User-Agent: Mozilla/5.0 (Macintosh; U; Intel Mac OS X 10_5_8; en-gb) AppleWebKit/531.22.7 (KHTML, like Gecko) Version/4.0.5 Safari/531.22.7 Build Identifier: Mozilla/5.0 (Macintosh; U; Intel Mac OS X 10.5; en-GB; rv:1.9.2.3) Gecko/20100401 Firefox/3.6.3 I've recently noticed something very odd with DOMContentLoaded - if you have a large document which takes a while to load, but the browser shows a link while the page is still loading which is clicked upon by the user, then DOMContentLoaded fires! It takes you to the link, but only after listeners attached to the event are fired - and they expect the DOM to be loaded, which it isn't.... Here is an example of this in action: http://sprymedia.co.uk/media/misc/gecko/document_ready.php . The page has a sleep(5) at the bottom of it, so click the link within 5 seconds to see the alert show up before the document has loaded. This occurs in both Firefox and Webkit, so presumably some implementation matching going on. Furthermore, testing it in IE shows something similar (but presumably window.onload?). I've not been able to reproduce this in Minefield ( Mozilla/5.0 (Macintosh; U; Intel Mac OS X 10.5; en-US; rv:1.9.3a5pre) Gecko/20100525 Minefield/3.7a5pre ) because the page content won't display before the DOMContentLoaded has fired (perhaps itself a bug?). Shipping 3.6.3 displays the content as it is loading, and therefore this bug is reproducible. Possibly related to bug 478277? Reproducible: Always Steps to Reproduce: 1. Click a link before document has fully loaded Actual Results: DOMContentLoaded will be fired Expected Results: It seems odd that the DOM ready event is fired, when the HTML for the page hasn't been fully loaded - and is about to be navigated away from! I would not have expected this to occur.
Confirmed with Mozilla/5.0 (Windows; U; Windows NT 6.0; en-US; rv:1.9.2.5pre) Gecko/20100522 Namoroka/3.6.5pre With the latest trunk nightly build I get only as result: To late - document loaded. So it is not even possible to test or reproduce. http://nightly.mozilla.org/
> because the page content won't display before the DOMContentLoaded has fired > (perhaps itself a bug?) Sounds like it. Henri? In general, DOMContentLoaded fires when the parser is done, by definition. It doesn't matter if that happened because of a stop() call telling the parser to stop right now (which is what navigation does). It would also fire if the user hit the stop button, for that matter. What's odd here, exactly? And given that UAs agree on this, what would be the benefits of changing it (and likely breaking sites in the process)?

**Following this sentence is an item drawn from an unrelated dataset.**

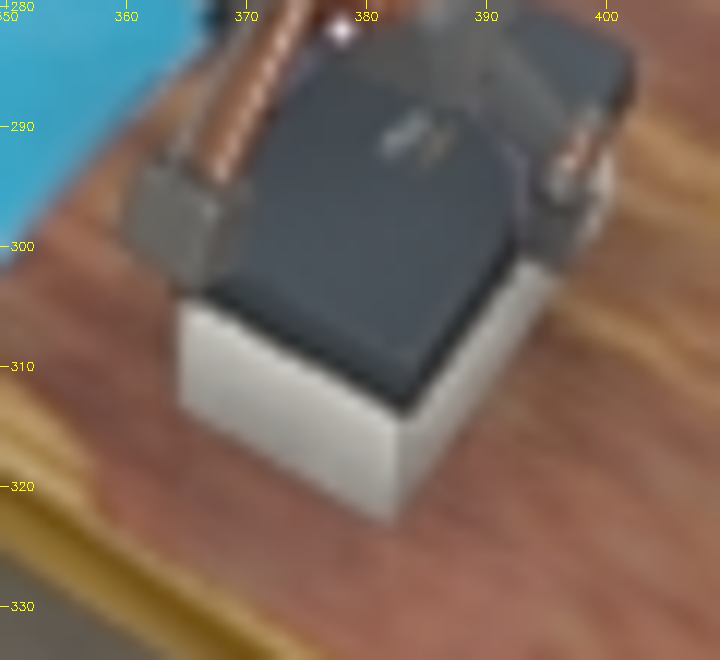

I fully agree that there is an argument which could say that the DOMContentLoaded event should fire when the full limit of the DOM that is available, and that scripts should have the option of acting on that. What I see as odd is that the DOM has not fully loaded, nor is it going to be used in the case of a link being clicked, since the browser is navigating away from the page. From the MDC description ( https://developer.mozilla.org/en/Gecko-Specific_DOM_Events ): "Fired on a Window object when a document's DOM content is finished loading". As a Javascript developer I would have expected that this event would only fire when the DOM has loaded - otherwise scripts are going to run (like the one which allowed me to see this issue) and expect elements to be in the DOM which are not, and thus throw an error. I couldn't see a specification for DOMContentLoaded - is there anything more than just the MDC description? Is there any method by which I can tell if DOMContentLoaded has fired before the DOM has fully loaded, and thus act accordingly? The Webkit bug for this issue: https://bugs.webkit.org/show_bug.cgi?id=39683
> I couldn't see a specification for DOMContentLoaded The closest thing to it is http://www.whatwg.org/specs/web-apps/current-work/multipage/the-end.html#the-end but that seems to also require firing onload. What happens when a navigation is canceled seems to be wholly undefined. More realistically, the only specification for it is the actual implementation. > Is there any method by which I can tell if DOMContentLoaded has fired before > the DOM has fully loaded Not obviously... Of course neither can the browser; we have no way to tell whether your server really managed to send all the data you wanted it to send for the page, for example. So if your code is going to be robust in the face of network errors it needs to handle this sort of situation anyway.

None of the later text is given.